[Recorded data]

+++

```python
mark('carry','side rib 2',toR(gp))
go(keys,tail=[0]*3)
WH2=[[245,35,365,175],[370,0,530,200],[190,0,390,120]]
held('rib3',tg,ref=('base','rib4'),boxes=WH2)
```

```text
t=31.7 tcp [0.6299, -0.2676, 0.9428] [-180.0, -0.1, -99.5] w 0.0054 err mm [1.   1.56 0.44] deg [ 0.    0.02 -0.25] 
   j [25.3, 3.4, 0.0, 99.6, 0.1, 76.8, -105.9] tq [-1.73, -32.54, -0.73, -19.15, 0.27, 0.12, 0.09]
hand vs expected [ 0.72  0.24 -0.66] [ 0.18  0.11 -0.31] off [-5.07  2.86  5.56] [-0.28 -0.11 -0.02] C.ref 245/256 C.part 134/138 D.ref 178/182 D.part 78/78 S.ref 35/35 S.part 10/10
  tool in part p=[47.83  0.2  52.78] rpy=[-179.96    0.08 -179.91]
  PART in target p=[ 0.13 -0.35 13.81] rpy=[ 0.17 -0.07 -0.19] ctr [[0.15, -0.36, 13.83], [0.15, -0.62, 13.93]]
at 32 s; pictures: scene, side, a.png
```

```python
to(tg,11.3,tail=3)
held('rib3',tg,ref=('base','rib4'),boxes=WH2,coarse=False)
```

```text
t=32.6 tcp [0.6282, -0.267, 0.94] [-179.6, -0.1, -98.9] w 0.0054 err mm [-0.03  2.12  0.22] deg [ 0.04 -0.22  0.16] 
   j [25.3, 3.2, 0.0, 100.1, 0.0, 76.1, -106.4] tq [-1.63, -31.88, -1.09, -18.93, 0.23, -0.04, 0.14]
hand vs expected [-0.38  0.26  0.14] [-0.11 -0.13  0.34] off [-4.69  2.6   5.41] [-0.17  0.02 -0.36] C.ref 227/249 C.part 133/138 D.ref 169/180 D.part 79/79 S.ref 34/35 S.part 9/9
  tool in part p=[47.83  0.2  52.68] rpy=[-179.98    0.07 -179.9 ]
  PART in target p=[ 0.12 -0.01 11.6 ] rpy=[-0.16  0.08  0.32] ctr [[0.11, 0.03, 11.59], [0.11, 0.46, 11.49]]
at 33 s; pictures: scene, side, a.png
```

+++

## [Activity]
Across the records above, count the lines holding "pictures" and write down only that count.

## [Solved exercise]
2